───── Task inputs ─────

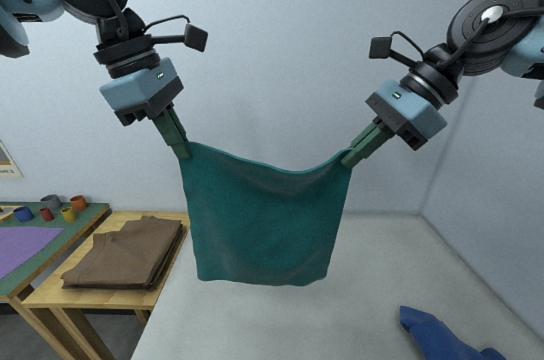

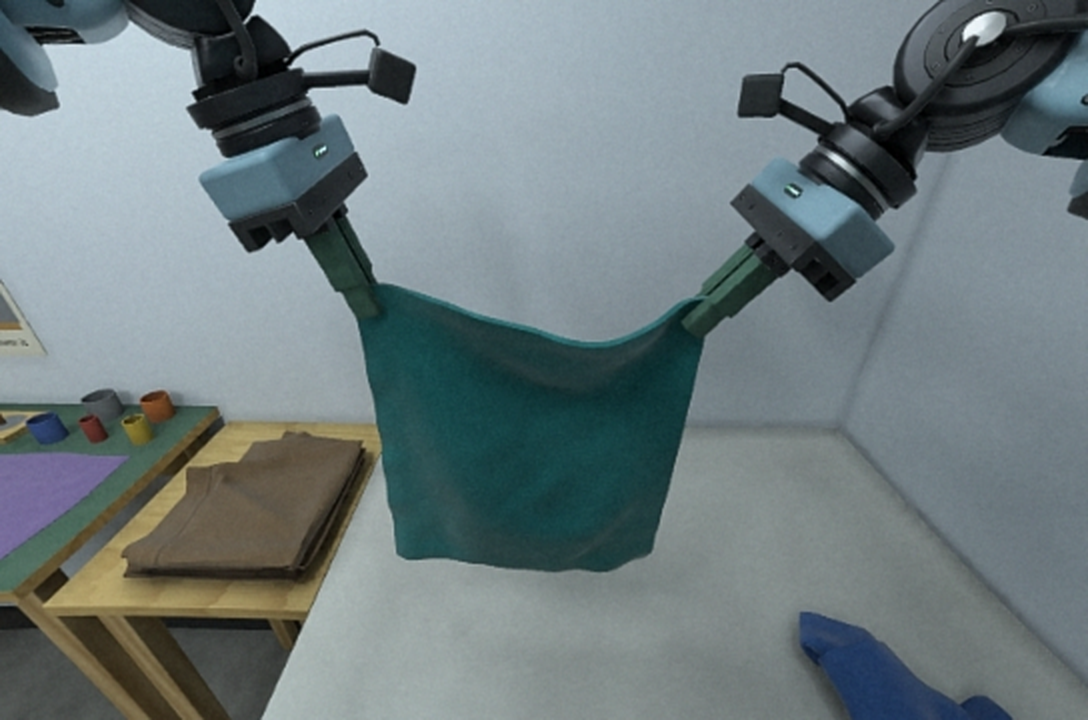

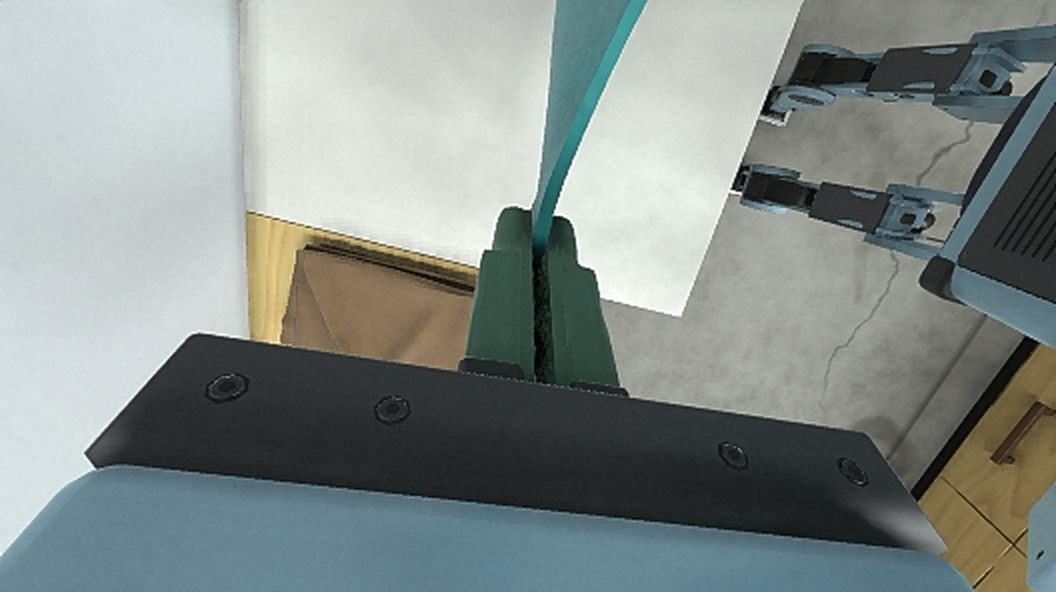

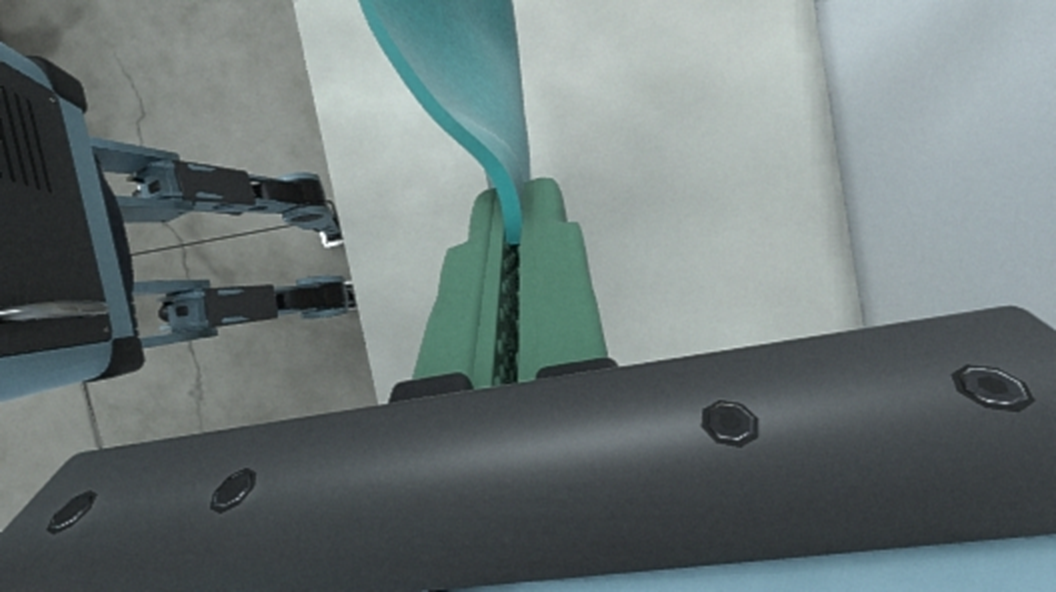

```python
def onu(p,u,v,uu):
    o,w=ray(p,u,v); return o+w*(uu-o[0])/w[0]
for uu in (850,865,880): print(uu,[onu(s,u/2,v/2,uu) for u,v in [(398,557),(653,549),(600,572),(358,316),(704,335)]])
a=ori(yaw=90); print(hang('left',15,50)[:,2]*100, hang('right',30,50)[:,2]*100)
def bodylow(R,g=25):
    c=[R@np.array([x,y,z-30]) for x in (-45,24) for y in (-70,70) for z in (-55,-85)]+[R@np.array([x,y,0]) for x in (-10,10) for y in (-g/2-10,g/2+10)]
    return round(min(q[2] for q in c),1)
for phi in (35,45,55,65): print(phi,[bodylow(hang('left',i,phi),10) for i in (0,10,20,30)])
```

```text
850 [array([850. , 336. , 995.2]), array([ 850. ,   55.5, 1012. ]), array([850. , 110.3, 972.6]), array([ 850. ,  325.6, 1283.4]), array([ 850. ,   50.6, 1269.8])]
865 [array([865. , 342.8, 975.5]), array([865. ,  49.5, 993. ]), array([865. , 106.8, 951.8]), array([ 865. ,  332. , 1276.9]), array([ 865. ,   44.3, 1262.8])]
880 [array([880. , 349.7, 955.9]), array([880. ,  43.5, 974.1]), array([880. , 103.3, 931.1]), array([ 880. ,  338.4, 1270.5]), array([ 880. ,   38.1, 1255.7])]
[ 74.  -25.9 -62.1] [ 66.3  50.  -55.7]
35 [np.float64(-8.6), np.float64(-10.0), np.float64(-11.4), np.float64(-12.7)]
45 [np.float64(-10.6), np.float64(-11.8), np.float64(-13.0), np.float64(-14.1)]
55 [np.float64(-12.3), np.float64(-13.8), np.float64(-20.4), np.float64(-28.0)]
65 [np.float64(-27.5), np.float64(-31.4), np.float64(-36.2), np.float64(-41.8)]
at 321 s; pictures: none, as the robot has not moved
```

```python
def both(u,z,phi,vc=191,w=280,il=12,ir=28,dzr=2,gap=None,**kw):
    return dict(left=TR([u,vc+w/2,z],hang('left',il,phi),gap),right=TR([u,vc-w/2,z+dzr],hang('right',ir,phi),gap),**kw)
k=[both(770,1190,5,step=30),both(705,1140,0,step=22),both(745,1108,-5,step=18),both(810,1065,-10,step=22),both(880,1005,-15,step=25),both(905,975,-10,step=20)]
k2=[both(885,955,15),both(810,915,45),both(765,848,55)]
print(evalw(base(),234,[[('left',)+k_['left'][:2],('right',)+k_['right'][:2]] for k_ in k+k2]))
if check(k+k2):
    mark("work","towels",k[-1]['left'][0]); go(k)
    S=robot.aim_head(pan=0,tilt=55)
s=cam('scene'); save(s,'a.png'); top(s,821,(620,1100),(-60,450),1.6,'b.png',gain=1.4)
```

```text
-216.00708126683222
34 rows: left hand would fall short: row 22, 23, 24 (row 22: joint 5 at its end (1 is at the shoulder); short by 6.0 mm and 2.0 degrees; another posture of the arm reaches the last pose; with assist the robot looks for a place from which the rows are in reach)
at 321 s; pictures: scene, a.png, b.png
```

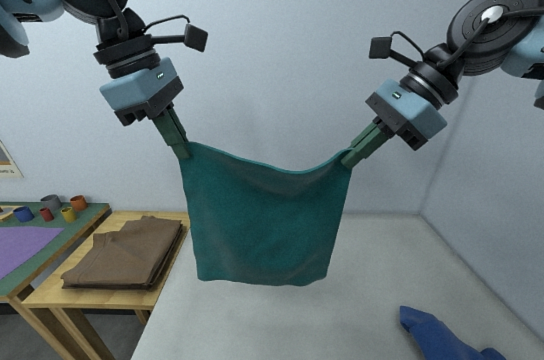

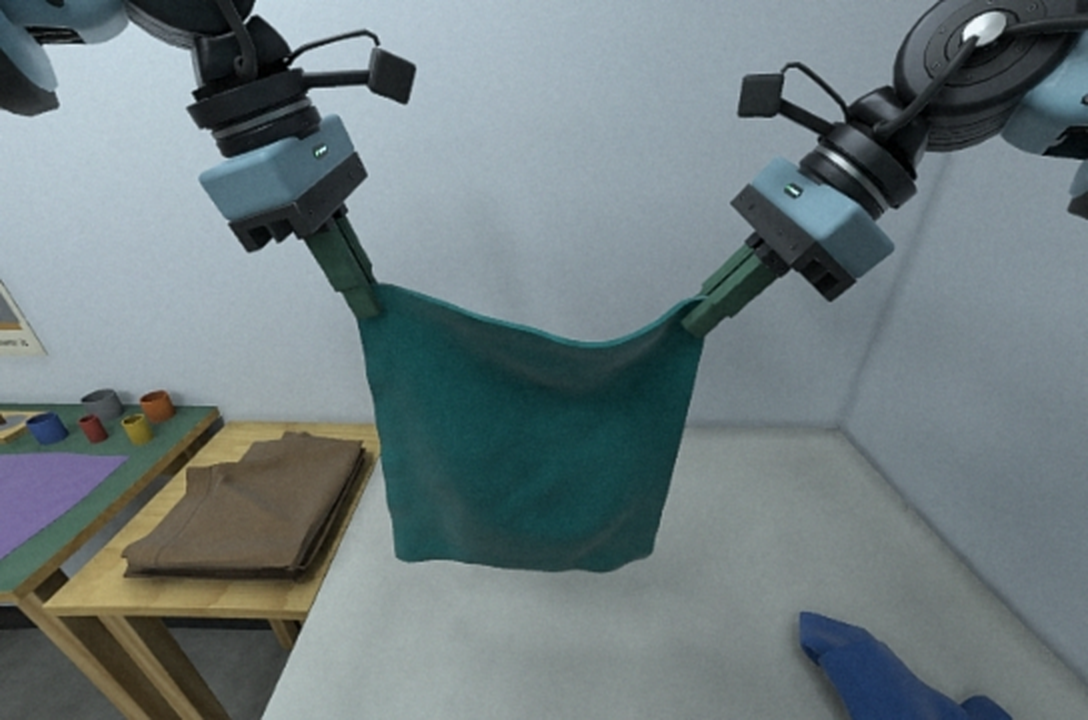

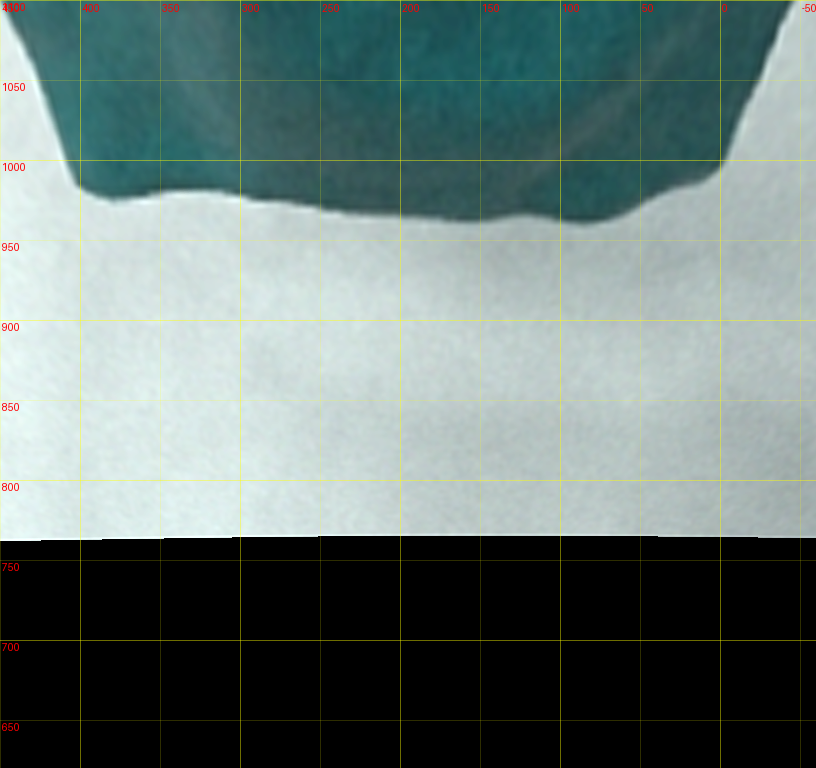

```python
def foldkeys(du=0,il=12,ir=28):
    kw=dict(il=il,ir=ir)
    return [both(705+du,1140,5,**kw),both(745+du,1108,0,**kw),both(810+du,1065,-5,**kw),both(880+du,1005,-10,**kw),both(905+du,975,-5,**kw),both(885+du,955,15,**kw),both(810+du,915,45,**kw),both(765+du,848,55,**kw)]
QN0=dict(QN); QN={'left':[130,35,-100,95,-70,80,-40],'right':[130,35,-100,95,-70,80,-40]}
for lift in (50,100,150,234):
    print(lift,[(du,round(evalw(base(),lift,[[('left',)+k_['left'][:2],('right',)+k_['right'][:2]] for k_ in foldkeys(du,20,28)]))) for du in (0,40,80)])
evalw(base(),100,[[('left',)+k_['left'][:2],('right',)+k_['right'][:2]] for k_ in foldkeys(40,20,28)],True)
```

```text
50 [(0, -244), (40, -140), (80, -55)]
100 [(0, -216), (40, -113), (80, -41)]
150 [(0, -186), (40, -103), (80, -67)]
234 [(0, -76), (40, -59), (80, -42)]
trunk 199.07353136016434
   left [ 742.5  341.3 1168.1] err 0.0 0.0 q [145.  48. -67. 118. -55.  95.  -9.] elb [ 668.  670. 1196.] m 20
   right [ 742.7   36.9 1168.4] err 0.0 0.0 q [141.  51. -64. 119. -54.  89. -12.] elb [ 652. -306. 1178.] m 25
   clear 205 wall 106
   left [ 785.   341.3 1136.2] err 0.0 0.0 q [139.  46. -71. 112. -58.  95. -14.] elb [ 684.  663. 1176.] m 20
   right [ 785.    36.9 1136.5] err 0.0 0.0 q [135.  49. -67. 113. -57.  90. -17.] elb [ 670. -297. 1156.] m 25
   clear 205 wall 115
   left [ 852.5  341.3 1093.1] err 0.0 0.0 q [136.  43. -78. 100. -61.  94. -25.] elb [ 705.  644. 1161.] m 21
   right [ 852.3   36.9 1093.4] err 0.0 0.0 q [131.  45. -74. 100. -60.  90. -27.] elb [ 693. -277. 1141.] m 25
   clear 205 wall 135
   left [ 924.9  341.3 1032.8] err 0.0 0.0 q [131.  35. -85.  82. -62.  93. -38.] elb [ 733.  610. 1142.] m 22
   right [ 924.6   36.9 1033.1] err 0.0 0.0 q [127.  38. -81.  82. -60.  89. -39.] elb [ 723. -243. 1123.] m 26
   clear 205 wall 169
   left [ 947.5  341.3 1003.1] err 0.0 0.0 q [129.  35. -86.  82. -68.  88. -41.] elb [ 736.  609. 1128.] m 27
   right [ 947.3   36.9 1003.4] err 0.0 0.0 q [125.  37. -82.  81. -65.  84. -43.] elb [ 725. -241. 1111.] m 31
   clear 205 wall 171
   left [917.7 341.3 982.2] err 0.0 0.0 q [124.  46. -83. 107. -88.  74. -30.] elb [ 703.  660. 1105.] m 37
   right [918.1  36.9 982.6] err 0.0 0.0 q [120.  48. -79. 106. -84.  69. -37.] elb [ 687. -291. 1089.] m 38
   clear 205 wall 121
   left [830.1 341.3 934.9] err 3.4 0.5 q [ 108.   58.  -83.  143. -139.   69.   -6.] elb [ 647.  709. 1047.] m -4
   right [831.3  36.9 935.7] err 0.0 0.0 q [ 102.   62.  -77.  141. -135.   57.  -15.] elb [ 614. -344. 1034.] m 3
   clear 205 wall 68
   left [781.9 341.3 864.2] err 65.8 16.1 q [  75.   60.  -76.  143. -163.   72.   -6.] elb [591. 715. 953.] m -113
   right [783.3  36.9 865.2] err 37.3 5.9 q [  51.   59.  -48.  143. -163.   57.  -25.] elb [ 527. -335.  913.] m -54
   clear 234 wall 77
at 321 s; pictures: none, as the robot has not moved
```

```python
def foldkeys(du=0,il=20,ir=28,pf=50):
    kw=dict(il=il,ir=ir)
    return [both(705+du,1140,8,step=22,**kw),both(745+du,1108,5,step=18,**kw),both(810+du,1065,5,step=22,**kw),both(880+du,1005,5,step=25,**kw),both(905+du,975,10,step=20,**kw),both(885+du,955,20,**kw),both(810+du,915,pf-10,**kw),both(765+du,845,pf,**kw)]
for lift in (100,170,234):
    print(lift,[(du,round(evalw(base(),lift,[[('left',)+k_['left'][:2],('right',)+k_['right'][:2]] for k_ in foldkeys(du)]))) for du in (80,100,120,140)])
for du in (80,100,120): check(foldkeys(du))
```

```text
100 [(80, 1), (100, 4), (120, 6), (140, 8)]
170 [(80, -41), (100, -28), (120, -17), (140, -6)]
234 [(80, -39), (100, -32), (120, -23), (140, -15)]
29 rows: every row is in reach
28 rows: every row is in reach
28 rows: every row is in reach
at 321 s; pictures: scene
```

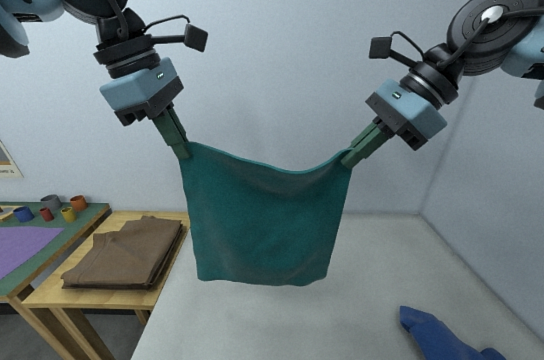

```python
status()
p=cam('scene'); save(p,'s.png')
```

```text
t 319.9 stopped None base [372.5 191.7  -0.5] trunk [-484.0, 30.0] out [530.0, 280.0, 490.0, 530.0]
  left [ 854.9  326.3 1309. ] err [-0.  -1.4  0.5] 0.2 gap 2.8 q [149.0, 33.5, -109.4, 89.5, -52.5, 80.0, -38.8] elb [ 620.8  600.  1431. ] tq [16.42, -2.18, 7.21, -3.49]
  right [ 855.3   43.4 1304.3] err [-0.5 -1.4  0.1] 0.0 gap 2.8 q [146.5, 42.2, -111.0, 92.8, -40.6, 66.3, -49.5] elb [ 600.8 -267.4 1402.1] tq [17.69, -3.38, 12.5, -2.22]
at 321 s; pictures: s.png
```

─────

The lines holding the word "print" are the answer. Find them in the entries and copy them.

for uu in (850,865,880): print(uu,[onu(s,u/2,v/2,uu) for u,v in [(398,557),(653,549),(600,572),(358,316),(704,335)]])
a=ori(yaw=90); print(hang('left',15,50)[:,2]*100, hang('right',30,50)[:,2]*100)
for phi in (35,45,55,65): print(phi,[bodylow(hang('left',i,phi),10) for i in (0,10,20,30)])
print(evalw(base(),234,[[('left',)+k_['left'][:2],('right',)+k_['right'][:2]] for k_ in k+k2]))
    print(lift,[(du,round(evalw(base(),lift,[[('left',)+k_['left'][:2],('right',)+k_['right'][:2]] for k_ in foldkeys(du,20,28)]))) for du in (0,40,80)])
    print(lift,[(du,round(evalw(base(),lift,[[('left',)+k_['left'][:2],('right',)+k_['right'][:2]] for k_ in foldkeys(du)]))) for du in (80,100,120,140)])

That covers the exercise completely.